Lieu de promenade et pédagogique bien connu des Amiénois, le Jardin des Plantes d’Amiens cache pourtant une grande activité quotidienne en hiver, souvent invisible pour le public. Pour en comprendre les rouages, Charles Saint-Solieux, technicien au Jardin des Plantes d'Amiens, et responsable du site ainsi que de l'équipe botanique, nous a montré l'envers du décor de ce haut lieu amiénois.

En cette période de l’année, même en plein hiver, dans les coulisses du Jardin des Plantes, l’activité ne s’arrête jamais : "Durant cette période de l'année, tout le monde s'active pour prendre soin des plantes : à l'extérieur il y a un peu de boulot et à l'intérieur il y a plus de boulot, et ce sont des choses qui ne sont pas forcément accessibles au public" nous livre Charles. Derrière les plantes et les serres, c’est tout un travail de précision qui se met en place.
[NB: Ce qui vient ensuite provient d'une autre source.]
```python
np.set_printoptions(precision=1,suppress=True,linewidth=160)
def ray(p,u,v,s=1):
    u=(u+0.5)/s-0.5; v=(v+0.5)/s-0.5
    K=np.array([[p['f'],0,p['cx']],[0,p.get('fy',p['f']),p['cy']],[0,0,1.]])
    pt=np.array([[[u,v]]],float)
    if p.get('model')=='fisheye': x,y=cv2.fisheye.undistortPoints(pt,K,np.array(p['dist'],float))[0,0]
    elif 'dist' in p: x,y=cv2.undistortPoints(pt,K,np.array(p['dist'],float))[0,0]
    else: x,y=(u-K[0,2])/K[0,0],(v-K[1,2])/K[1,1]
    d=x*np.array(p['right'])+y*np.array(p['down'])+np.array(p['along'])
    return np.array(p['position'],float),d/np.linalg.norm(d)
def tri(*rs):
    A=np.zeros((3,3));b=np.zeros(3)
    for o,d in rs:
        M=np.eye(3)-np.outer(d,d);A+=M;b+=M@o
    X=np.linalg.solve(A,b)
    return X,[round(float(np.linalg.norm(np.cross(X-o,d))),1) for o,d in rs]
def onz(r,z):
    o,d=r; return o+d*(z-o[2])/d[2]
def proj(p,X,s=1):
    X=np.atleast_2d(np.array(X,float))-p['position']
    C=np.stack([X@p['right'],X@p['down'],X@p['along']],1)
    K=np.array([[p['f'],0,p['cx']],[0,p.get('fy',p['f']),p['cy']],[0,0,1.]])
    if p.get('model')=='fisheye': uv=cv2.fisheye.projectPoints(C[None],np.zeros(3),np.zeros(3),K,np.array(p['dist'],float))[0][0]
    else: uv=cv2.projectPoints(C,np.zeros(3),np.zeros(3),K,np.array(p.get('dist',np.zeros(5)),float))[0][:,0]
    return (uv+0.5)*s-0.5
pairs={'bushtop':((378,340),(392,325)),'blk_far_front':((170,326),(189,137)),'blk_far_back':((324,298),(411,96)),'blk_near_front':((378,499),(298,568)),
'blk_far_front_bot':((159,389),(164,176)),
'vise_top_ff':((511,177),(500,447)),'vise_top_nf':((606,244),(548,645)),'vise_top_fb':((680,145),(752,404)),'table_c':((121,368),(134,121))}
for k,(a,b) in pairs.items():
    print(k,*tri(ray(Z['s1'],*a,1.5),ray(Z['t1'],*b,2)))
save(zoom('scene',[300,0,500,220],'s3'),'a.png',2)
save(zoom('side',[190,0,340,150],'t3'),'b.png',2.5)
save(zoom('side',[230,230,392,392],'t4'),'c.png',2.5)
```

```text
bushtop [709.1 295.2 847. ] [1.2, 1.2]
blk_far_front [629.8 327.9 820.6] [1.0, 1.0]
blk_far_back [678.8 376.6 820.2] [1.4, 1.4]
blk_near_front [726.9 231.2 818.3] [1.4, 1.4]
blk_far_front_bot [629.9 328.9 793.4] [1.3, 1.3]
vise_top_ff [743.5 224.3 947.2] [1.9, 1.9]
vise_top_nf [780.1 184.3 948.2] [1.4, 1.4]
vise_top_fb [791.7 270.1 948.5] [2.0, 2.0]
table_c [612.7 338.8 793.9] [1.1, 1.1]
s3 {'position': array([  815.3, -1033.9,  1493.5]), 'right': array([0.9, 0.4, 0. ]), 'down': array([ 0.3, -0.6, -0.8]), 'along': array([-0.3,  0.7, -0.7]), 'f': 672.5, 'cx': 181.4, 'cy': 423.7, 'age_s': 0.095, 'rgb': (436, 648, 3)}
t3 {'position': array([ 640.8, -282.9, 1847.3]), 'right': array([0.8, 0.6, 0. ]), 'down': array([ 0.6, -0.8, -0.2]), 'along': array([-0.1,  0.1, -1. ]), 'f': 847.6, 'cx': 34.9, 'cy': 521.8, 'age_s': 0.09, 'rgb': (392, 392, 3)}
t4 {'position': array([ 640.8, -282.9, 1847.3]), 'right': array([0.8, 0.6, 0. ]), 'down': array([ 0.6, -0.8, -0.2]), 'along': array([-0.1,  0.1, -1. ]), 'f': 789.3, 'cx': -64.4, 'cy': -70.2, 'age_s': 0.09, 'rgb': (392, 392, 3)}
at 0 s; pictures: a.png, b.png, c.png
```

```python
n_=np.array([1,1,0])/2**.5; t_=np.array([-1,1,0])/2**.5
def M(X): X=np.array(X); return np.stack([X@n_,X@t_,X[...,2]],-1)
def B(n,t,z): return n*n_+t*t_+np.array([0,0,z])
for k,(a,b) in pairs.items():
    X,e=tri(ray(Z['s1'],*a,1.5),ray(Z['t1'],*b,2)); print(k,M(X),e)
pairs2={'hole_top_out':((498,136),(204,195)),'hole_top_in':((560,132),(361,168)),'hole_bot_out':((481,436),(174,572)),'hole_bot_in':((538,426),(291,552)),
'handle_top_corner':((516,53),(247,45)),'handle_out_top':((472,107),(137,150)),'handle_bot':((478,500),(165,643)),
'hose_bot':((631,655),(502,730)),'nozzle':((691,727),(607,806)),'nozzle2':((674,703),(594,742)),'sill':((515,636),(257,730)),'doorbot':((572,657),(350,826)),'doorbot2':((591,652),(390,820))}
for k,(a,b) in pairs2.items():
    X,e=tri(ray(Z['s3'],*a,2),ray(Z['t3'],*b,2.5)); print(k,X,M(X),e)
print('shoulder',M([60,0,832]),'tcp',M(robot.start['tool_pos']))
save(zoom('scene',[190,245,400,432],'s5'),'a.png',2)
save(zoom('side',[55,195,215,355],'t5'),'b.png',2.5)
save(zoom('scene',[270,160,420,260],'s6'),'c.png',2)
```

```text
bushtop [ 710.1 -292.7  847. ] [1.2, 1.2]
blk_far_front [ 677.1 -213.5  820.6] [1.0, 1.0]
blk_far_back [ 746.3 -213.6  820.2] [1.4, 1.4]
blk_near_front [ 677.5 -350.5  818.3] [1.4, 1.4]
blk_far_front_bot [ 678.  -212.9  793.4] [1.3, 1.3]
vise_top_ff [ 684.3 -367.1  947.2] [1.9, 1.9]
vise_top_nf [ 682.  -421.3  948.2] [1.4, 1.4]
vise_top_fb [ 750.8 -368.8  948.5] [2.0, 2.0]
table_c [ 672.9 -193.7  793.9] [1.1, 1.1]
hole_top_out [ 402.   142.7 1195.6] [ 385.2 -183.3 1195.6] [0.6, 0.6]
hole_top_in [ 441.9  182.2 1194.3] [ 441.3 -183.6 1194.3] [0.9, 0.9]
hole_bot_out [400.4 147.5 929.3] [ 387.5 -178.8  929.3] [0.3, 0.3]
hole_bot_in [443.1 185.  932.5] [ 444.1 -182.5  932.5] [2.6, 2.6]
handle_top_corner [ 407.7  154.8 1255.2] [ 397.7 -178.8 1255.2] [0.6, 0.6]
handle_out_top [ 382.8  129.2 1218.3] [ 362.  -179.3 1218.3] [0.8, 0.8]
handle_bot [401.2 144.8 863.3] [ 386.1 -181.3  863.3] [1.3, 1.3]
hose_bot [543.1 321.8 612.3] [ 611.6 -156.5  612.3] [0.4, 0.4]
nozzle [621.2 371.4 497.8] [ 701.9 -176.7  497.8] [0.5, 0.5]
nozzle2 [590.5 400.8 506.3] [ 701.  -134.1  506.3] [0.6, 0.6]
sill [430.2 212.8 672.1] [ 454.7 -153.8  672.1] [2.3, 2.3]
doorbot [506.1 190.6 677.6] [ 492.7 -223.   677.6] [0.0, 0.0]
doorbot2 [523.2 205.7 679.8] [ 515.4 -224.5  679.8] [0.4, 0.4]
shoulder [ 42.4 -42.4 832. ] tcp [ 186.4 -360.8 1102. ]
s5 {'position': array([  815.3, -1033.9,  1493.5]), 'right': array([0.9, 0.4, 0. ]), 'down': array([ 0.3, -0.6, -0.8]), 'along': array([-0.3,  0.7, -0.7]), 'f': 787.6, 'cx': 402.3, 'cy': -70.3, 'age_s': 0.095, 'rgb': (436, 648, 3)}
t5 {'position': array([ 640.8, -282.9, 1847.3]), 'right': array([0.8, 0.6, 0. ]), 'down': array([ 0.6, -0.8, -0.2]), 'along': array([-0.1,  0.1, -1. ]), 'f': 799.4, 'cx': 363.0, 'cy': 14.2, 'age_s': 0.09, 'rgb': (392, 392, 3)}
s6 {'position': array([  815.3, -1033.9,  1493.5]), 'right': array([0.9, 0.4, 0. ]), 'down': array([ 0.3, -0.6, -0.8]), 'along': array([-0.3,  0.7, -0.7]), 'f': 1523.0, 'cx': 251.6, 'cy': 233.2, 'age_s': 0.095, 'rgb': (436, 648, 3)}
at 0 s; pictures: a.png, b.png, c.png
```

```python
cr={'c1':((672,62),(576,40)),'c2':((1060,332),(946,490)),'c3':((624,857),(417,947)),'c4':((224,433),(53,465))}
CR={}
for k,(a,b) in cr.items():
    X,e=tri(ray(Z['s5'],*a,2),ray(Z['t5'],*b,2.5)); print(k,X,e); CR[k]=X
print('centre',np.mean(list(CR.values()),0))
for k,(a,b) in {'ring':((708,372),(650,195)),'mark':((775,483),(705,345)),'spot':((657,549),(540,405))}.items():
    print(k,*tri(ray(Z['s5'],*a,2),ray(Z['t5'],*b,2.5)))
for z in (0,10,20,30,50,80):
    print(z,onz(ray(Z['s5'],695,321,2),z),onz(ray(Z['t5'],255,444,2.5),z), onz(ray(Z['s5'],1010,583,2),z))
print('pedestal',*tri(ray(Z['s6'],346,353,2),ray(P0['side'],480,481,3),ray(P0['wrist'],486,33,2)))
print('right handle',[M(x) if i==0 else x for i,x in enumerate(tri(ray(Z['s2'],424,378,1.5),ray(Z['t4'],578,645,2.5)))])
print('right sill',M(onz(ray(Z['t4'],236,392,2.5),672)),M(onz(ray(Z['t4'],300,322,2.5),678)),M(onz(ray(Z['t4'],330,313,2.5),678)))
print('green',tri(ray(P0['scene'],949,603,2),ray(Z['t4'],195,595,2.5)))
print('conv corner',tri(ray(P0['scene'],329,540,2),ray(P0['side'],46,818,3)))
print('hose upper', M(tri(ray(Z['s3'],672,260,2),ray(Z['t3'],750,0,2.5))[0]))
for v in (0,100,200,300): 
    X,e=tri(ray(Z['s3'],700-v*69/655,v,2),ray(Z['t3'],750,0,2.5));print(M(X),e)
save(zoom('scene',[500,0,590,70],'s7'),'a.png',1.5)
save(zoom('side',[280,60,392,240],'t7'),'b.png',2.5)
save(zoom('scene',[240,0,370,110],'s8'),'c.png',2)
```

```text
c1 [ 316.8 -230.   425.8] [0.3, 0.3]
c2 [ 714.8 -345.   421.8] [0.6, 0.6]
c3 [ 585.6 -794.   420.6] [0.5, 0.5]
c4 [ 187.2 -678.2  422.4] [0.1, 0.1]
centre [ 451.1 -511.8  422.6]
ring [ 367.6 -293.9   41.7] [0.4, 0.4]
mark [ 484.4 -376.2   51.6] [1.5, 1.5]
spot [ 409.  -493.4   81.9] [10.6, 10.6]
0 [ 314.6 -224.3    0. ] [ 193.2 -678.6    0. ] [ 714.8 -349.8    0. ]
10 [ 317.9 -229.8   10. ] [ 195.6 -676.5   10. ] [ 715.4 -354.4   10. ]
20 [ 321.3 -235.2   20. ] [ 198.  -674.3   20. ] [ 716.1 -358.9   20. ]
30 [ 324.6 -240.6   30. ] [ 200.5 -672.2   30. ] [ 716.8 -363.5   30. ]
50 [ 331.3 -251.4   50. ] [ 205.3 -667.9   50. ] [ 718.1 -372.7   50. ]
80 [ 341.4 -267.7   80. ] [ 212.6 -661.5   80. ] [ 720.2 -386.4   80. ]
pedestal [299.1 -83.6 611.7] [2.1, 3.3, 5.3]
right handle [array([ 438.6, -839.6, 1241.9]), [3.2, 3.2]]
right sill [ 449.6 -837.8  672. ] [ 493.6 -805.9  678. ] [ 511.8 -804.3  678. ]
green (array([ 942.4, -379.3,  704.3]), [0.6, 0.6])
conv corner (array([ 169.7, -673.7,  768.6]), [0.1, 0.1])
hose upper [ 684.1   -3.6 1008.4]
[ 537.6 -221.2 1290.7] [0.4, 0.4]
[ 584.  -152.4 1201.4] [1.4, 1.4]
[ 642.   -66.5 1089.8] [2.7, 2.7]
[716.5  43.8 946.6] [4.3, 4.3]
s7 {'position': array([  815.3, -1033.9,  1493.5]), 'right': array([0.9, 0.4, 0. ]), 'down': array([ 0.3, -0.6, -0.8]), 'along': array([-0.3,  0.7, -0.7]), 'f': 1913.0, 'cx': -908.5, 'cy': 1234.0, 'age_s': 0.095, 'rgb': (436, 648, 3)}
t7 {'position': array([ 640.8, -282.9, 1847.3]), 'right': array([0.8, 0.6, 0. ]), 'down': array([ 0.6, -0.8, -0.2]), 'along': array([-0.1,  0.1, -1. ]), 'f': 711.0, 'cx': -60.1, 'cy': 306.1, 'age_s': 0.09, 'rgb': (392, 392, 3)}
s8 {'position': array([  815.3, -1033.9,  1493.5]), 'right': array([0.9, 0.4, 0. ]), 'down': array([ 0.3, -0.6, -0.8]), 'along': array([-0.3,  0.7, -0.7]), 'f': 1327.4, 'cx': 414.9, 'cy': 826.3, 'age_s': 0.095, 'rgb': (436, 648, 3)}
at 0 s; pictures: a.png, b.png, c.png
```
Une équipe passionnée au service des plantes

Technicien botaniste depuis huit ans, Charles travaille au sein d’une équipe de cinq personnes : trois jardiniers, un animateur nature et lui-même. Leur quotidien est rythmé par une grande diversité de missions, qui fait toute la richesse du métier. "Ce qui fait le charme de mon métier, nous dit Charles, c'est que chaque jour et année est différent, et effectivement sur l'année et sur les cycles saisonniers, on a énormément de jobs différents."

En ce moment, l’équipe est notamment mobilisée autour d’un travail minutieux : le tri et le nettoyage des graines récoltées directement dans le jardin. Ces semences sont issues des productions et des collections botaniques du site, et constituent une ressource précieuse pour la conservation et le partage des espèces — mais nous y reviendrons plus tard !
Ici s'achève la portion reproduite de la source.